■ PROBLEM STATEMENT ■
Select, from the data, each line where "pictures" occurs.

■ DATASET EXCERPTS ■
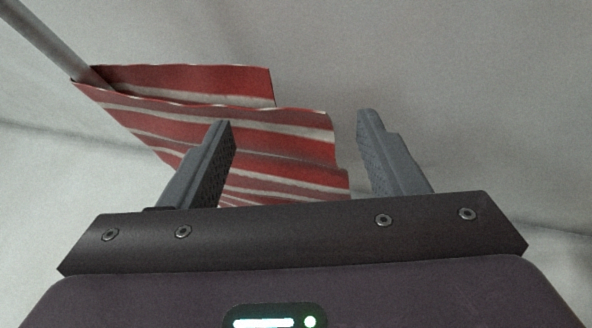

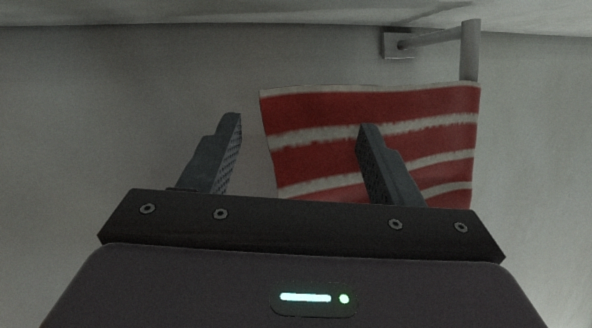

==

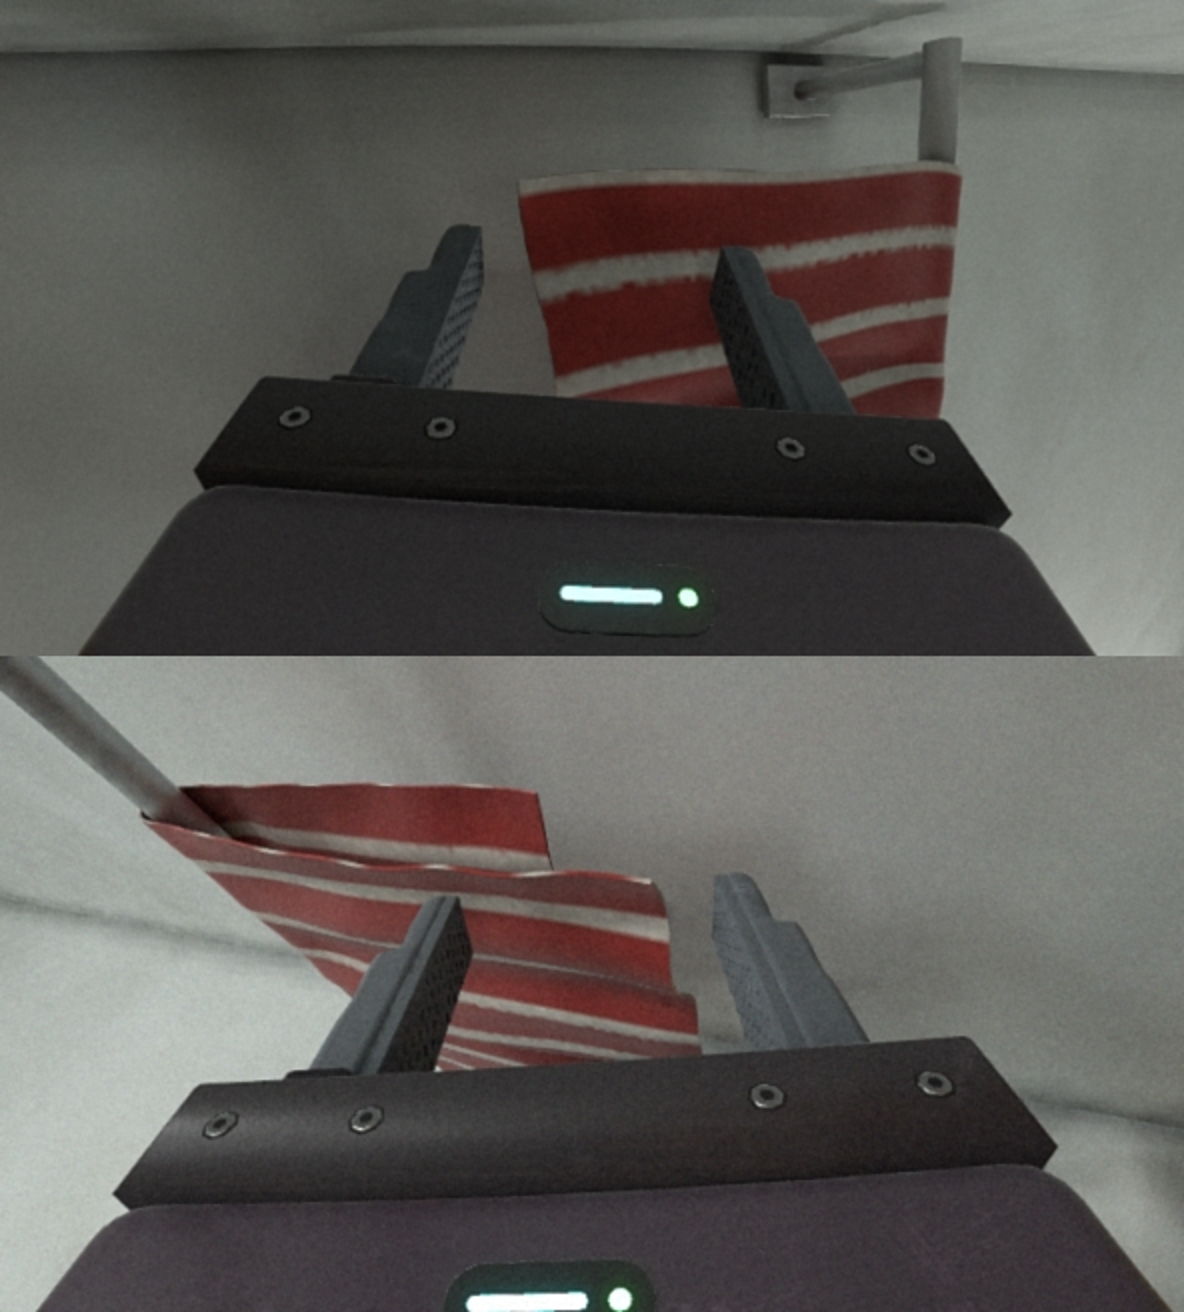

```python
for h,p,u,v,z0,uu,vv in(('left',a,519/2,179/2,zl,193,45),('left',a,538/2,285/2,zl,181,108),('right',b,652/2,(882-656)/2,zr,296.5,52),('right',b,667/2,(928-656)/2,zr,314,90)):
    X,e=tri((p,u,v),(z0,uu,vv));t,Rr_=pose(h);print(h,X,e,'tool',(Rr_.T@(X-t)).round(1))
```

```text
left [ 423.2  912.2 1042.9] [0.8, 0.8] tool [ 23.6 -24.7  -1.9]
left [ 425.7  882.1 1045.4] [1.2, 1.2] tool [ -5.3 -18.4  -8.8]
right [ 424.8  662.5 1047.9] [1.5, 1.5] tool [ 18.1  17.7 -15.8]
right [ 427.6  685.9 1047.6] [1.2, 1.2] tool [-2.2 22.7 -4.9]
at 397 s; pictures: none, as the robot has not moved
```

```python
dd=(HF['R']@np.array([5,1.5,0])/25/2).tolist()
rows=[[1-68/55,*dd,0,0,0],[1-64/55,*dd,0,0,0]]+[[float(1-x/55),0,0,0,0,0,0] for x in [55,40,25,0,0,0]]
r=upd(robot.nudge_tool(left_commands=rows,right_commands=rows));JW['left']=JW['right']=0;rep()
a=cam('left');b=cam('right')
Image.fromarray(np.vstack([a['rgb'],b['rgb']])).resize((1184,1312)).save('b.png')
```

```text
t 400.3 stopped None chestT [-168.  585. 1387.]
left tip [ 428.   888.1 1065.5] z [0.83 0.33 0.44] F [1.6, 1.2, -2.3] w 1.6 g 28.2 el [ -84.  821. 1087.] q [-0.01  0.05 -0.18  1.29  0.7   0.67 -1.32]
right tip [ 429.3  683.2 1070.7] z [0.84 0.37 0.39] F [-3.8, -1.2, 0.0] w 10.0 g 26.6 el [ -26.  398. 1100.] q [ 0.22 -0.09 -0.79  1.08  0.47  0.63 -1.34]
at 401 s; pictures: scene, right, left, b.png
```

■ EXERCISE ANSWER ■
at 397 s; pictures: none, as the robot has not moved
at 401 s; pictures: scene, right, left, b.png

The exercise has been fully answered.